Parliament's First Vice Speaker Ziyafet Askarov said for his part that the perpetrators of the Khojaly genocide must be punished.

He said although the 22nd anniversary of the Khojaly tragedy is being marked, the perpetrators of this crime still have not been punished.

"These persons must be brought to international legal responsibility in order to restore justice. The Armenian head has stated at the Council of Europe that they committed the Khojaly genocide. But there is no reaction to this. We will be avenged, when he is punished. Revenge in this case means the punishment of the perpetrators of this crime," Askarov said.

He believes that the Khojaly genocide is a crime not only against Azerbaijani people, but also against humanity, since it is fully consistent with the Convention on Prevention and Punishment of the Crime of Genocide, adopted on December 9, 1948.

"According to this convention, any crime against people based on their ethnicity is called genocide. And in Khojaly people were killed just because they were Azerbaijanis," Askarov said.

He went on to add that there are also resolutions on Azerbaijan's territorial integrity, adopted by the UN Security Council, the EU, the Council of Europe, the Organization of the Islamic Conference, and individual states are gradually adopting resolutions on recognition of the Khojaly genocide.

"I think that process has already begun as Azerbaijan has already broken the information blockade in this issue and the world knows that there was such a tragedy and there is a need to give a definitive assessment of this genocide.

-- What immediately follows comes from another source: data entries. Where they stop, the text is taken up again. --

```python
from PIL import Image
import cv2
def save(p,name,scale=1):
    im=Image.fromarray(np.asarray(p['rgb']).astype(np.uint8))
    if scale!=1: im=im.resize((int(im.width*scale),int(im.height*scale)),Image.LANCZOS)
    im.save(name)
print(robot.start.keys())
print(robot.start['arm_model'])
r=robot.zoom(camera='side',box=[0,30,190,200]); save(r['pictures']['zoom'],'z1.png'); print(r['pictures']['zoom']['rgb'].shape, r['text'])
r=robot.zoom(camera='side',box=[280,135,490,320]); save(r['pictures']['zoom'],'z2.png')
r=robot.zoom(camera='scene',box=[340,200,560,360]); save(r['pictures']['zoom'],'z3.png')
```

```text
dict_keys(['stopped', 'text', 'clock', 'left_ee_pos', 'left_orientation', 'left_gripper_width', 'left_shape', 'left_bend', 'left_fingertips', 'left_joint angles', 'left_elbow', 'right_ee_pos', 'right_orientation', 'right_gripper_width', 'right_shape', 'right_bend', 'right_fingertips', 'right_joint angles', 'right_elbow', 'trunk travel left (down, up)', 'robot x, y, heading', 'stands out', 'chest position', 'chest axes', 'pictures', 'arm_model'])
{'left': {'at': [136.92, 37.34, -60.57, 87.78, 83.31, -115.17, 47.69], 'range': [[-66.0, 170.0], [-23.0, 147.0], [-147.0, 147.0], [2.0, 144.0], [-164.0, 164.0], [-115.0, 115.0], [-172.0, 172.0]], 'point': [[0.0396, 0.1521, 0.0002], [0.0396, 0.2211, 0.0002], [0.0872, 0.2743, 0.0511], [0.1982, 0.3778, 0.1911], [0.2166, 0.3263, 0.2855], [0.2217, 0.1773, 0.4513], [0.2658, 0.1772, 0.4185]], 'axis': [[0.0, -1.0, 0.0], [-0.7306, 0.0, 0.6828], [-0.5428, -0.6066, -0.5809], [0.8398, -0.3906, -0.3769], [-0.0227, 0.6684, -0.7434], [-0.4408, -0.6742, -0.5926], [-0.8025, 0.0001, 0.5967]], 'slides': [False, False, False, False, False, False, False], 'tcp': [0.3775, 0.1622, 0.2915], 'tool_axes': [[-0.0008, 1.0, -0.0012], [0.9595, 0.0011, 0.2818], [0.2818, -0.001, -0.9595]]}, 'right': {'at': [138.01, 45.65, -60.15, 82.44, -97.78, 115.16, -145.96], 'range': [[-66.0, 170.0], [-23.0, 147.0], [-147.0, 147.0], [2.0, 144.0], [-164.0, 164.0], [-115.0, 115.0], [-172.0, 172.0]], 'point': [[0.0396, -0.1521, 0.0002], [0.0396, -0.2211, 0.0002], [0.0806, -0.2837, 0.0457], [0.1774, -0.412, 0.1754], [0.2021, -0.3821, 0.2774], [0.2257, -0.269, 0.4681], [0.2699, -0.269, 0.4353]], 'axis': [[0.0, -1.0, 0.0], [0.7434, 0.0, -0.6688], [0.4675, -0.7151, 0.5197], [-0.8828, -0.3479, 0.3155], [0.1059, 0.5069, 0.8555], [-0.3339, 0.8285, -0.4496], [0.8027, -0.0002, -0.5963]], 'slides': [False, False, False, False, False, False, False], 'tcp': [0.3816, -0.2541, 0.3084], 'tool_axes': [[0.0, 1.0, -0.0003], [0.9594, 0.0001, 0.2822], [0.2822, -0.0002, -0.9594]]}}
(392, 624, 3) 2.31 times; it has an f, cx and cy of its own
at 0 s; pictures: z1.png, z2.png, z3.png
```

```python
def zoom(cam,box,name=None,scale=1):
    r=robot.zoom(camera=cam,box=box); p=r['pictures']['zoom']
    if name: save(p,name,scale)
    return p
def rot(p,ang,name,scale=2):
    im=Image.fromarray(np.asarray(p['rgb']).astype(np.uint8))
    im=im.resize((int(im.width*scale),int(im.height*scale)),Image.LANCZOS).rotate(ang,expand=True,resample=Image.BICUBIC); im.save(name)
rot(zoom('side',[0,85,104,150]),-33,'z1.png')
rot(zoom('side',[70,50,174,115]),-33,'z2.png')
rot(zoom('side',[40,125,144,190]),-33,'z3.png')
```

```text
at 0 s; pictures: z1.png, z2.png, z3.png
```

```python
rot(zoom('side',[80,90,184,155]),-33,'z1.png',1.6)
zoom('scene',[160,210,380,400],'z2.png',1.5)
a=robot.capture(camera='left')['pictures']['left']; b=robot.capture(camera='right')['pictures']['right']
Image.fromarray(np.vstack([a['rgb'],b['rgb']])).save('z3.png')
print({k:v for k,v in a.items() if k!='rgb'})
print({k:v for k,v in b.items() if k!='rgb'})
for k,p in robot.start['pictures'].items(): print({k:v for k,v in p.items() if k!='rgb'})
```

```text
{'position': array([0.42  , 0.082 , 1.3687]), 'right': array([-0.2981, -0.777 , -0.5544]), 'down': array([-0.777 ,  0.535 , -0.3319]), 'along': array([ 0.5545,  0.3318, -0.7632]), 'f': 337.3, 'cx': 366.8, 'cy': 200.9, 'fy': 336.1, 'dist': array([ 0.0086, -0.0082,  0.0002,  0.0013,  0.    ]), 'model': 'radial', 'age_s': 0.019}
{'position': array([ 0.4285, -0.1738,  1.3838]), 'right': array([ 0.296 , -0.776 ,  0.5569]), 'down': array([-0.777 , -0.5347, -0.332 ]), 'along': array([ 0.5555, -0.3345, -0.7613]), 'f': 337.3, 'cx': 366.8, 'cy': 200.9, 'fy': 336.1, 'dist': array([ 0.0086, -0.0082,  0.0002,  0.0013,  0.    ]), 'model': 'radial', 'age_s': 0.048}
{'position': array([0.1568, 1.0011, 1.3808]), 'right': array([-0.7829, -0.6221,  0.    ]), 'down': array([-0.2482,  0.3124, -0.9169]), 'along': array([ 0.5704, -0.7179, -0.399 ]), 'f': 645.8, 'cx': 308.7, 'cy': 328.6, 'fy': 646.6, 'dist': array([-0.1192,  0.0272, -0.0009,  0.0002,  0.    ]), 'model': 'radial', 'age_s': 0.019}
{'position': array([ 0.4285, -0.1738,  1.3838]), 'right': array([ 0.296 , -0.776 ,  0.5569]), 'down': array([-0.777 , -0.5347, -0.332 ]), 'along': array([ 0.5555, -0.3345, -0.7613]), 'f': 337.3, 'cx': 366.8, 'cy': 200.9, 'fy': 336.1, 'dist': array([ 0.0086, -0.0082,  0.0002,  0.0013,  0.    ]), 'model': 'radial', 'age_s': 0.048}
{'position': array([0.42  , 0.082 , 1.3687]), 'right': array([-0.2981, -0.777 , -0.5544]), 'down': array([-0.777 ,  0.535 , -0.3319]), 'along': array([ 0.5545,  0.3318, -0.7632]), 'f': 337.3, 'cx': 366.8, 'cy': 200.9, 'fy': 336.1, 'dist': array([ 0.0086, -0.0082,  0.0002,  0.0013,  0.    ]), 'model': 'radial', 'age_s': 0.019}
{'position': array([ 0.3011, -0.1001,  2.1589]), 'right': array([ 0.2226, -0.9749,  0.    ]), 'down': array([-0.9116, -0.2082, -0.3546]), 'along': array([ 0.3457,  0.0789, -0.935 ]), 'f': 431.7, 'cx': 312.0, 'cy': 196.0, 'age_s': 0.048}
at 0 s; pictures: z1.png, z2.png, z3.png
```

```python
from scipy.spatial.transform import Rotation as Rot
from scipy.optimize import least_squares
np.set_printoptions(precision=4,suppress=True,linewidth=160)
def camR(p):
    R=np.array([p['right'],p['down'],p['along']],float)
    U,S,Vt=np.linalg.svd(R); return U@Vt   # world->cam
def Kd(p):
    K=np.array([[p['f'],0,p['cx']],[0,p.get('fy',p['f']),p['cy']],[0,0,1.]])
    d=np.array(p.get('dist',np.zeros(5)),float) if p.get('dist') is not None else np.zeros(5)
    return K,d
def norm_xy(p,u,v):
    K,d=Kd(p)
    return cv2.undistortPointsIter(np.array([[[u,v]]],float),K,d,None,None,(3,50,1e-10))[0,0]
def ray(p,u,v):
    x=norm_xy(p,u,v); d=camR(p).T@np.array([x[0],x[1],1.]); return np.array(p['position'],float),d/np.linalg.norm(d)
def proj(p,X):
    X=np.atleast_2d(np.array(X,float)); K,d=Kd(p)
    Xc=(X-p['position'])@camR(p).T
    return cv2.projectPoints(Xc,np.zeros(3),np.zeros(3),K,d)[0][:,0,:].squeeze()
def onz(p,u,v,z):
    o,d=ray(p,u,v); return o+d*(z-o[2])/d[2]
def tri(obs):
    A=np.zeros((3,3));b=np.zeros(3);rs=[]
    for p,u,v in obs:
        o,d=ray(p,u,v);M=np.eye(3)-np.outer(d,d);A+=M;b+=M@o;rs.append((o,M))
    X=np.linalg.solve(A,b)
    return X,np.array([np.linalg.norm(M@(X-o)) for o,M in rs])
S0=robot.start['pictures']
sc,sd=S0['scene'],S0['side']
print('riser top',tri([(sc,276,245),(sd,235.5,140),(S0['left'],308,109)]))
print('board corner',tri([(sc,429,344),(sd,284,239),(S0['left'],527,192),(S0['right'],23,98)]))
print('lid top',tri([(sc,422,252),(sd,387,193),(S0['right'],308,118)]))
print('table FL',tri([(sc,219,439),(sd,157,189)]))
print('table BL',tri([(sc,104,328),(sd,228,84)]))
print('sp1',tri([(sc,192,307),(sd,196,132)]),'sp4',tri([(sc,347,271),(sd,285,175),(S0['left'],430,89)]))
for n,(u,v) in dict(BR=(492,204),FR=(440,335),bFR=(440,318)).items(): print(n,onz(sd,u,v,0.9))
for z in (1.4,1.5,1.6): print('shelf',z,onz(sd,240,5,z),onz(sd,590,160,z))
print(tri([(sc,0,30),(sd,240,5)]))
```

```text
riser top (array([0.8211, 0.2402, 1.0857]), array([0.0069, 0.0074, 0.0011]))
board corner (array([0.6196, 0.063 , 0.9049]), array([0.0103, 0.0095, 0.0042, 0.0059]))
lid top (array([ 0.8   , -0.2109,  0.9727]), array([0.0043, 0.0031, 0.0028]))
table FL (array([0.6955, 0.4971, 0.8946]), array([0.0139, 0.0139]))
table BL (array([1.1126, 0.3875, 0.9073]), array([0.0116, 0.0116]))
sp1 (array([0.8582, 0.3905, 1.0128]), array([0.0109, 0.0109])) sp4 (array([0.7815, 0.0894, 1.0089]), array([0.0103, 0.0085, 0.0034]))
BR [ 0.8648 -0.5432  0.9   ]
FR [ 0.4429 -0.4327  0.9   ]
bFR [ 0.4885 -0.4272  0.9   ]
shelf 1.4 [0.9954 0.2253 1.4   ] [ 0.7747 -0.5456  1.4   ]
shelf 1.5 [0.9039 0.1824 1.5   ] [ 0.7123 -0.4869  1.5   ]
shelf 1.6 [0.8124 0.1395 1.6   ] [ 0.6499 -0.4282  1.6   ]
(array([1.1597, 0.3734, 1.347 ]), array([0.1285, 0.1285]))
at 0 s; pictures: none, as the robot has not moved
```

The next stage is the issue of an international criminal trial of the criminals," Askarov said.

On February 25-26, 1992, the town of Khojaly, the second largest town in the Nagorno-Karabakh region of Azerbaijan, came under intense fire from the towns of Khankendi and Askeran already occupied by the Armenian armed forces.

613 civilians including 106 women, 70 elderly, and 83 children were killed in the massacre, and a total of 1,000 civilians were disabled. Eight families were exterminated, 25 children lost both their parents, and 130 children lost one parent.

Moreover, 1,275 innocent people were taken hostage, and the fate of 150 of them remains unknown. Civilians were shot at close range, scalped, and burned alive. Some had their eyes gouged out and others were beheaded.